Shade Grown Practices for Coffee Production Offers Climate Change Buffer

Chalk up another environmental benefit for shade-grown Latin American coffee. University of Michigan researchers say the technique will provide a buffer against the ravages of climate change in the coming decades.

Over the last three decades, many Latin American coffee farmers have abandoned traditional shade-growing techniques, in which the plants are grown beneath a diverse canopy of trees. In an effort to increase production, much of the acreage has been converted to "sun coffee," which involves thinning or removing the canopy.

Shade-grown farms boost biodiversity by providing a haven for birds and other animals. They also require far less synthetic fertilizer, pesticides and herbicides than sun-coffee plantations.
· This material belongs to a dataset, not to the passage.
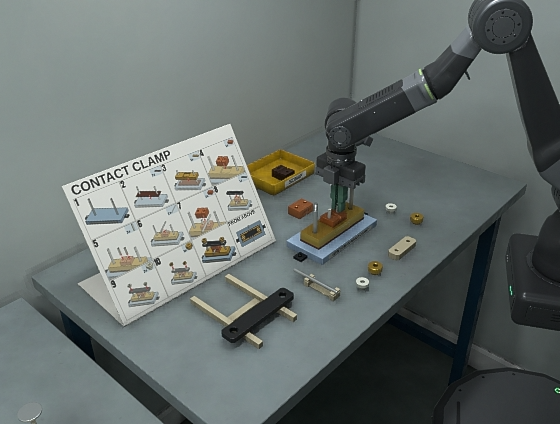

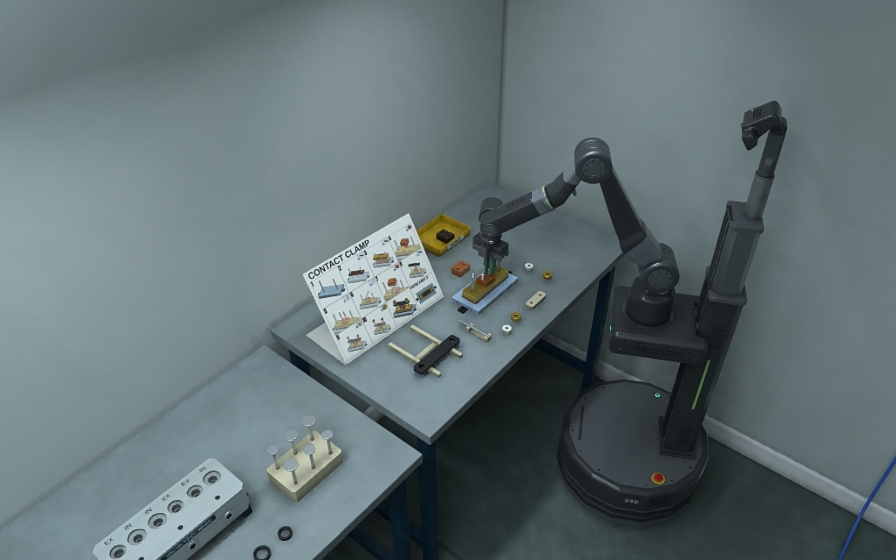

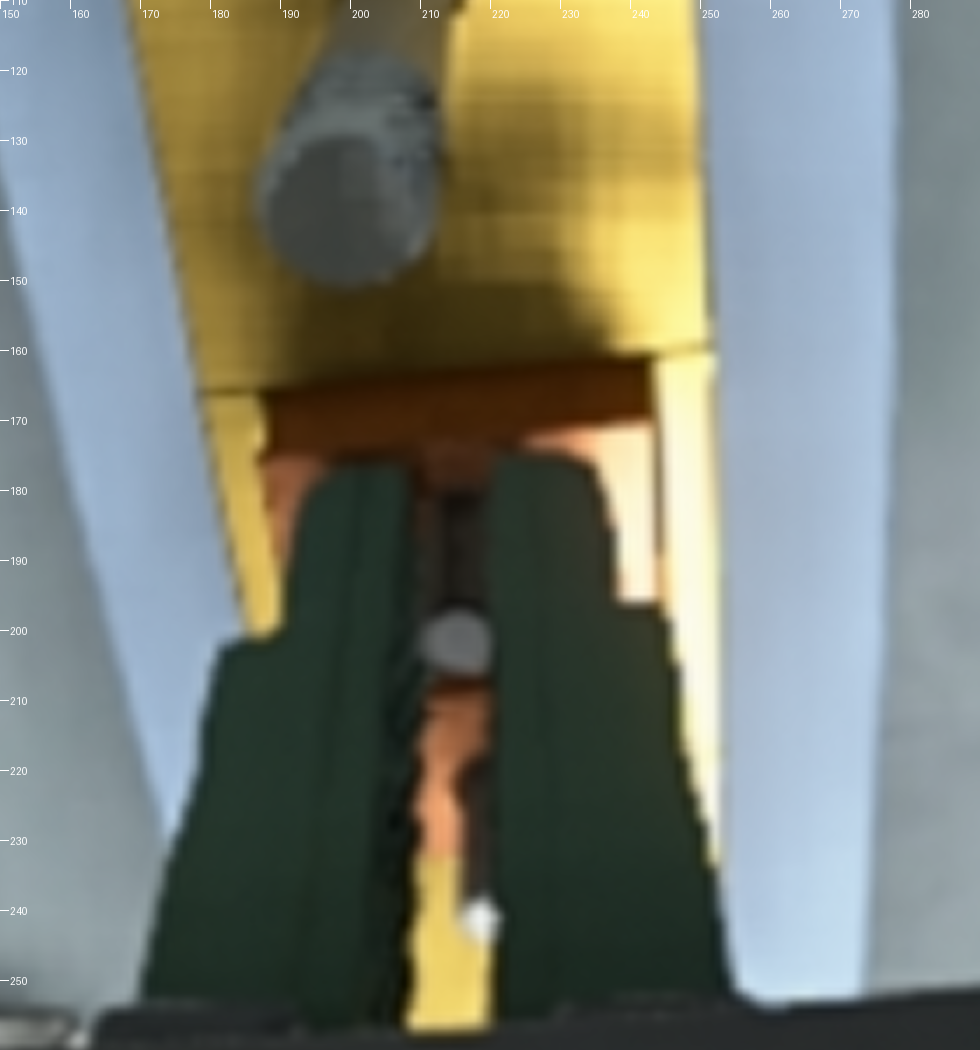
In the October edition of the journal BioScience, three U-M researchers say shade-growing also shields coffee plants during extreme weather events, such as droughts and severe storms. Climate models predict that extreme weather events will become increasingly common in the coming decades, as the levels of heat-trapping carbon dioxide gas continue to mount.

The U-M scientists warn Latin American farmers of the risks tied to "coffee-intensification programs"---a package of technologies that includes the thinning of canopies and the use of high-yield coffee strains that grow best in direct sunlight---and urge them to consider the greener alternative: shade-grown coffee.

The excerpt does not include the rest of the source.